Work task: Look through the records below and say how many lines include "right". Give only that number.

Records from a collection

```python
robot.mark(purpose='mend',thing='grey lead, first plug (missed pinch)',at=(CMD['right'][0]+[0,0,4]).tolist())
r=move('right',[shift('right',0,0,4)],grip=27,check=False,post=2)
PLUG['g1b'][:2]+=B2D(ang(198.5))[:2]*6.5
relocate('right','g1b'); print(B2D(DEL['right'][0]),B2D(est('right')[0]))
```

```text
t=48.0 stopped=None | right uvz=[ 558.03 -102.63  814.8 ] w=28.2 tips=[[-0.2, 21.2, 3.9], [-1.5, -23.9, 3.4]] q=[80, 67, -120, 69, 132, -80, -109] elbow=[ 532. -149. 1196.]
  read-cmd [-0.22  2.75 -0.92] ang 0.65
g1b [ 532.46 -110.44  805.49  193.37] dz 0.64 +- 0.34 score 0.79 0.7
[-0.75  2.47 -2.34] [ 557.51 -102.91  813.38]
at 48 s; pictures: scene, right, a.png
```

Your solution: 5